Results and discussion
The results show that accordingto the MANN-Whitney test the performance of three models for minimum temperature in the study area are close. Spearman correlation test results for minimum temperature show that the number of correlation, in all stations for LARS-WG model is less than the other two and demonstrate low performance LARS-WG model is in this respect. The average number of months with significant correlation for ANN model with seven months of the year, the best performance among the three models in this respect. SDSM model with a four-month correlation table in the middle. In terms of LARS-WG index for the minimum temperature, LARS-WG and ANN models have average values are close together and show the error of sum of squares closer together the two models. LARS-WG values are less than the SDSM model and this shows the SDSM model is less than the other two models.

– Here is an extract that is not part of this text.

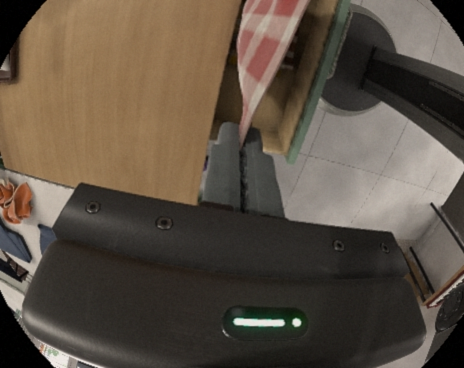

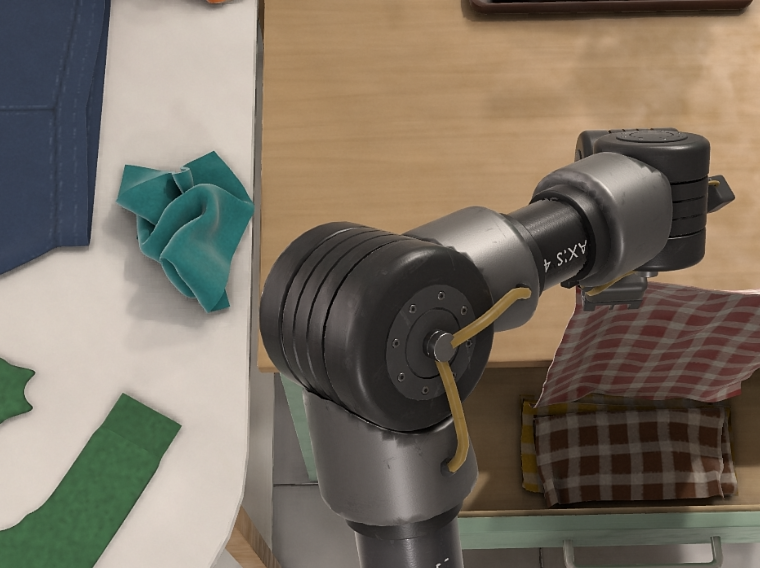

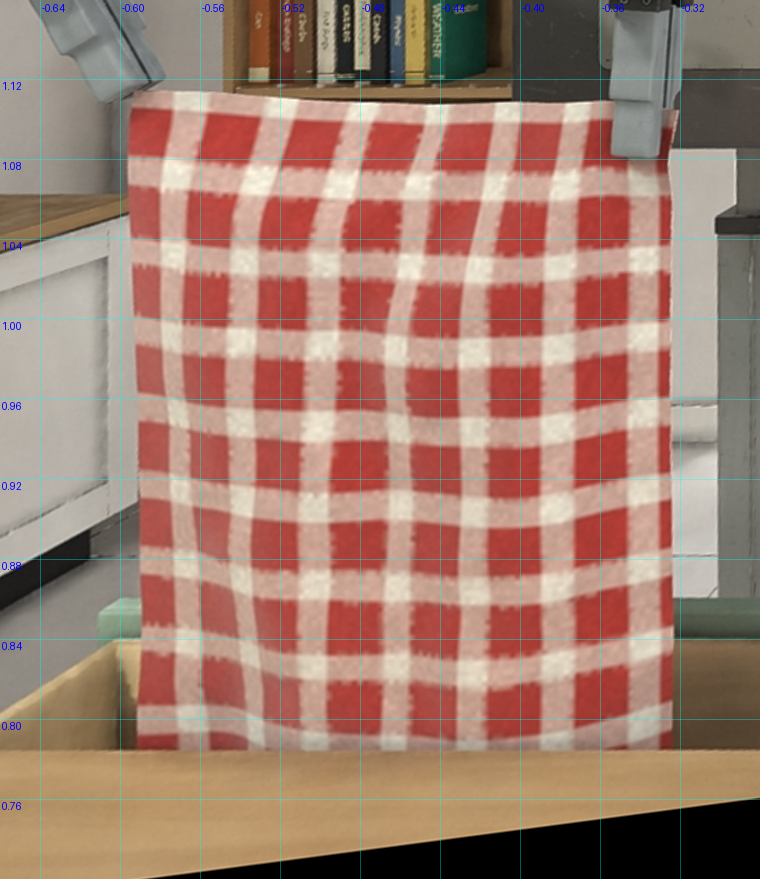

According to our evaluation, according to MANN-Whitney test data generated in which the difference between the observed and tested model placed, Parameters for minimum and maximum temperatures, three models have not different performance. But the results were somewhat different in different stations. Correlation data for SDSM and ANN models for maximum high temperature and minimum temperature for solidarity in SDSM model is less than ANN model. However, because the same structure prediction methods and large-scale use of such an outcome was not unexpected.

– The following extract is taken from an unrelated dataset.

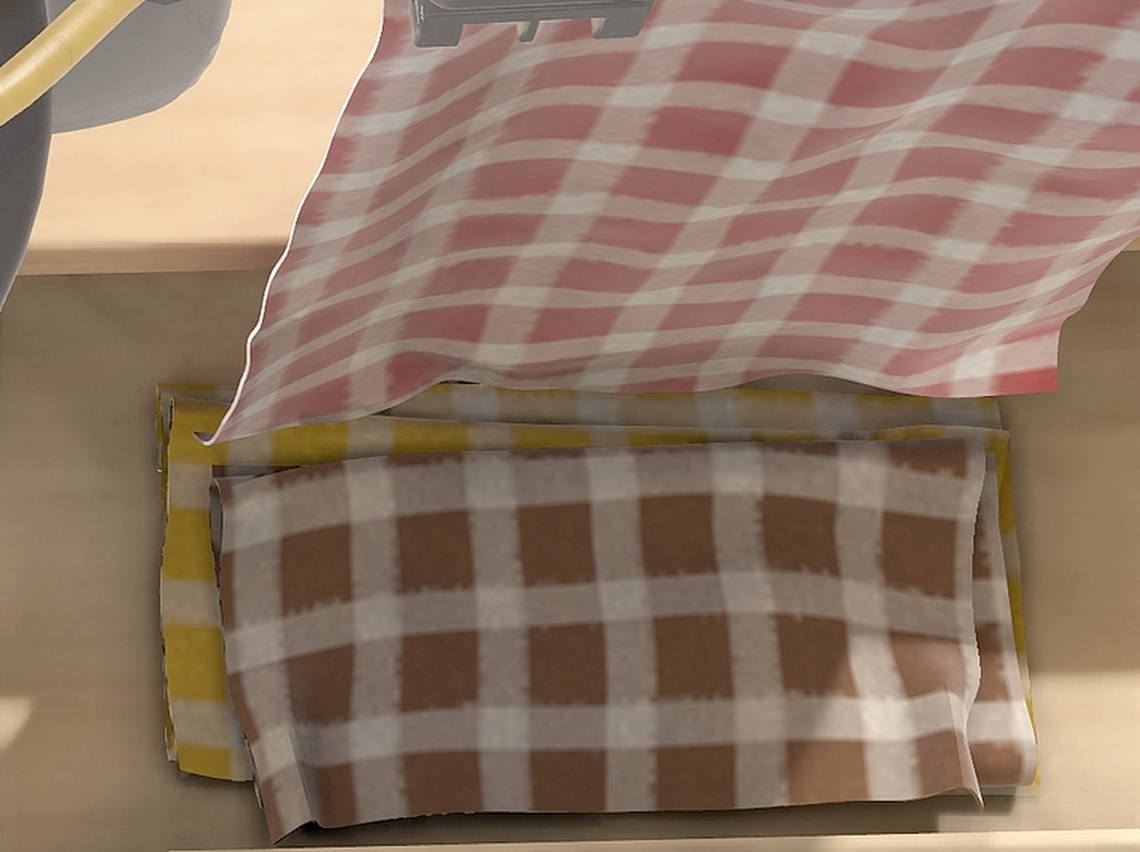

MANN-Whitney test for precipitation results show that significant differences observed and modeled data for ANN model is much more than the other two, which reflects the low performance of this model. SDSM and LARS-WG model and have similar good performance in this regard. The Spearman correlation test, all three models have a low correlation was observed and the model and represents the three models in the study area in this respect is low. According to the LARS-WG, the SDSM model is better than the other two models have average performance.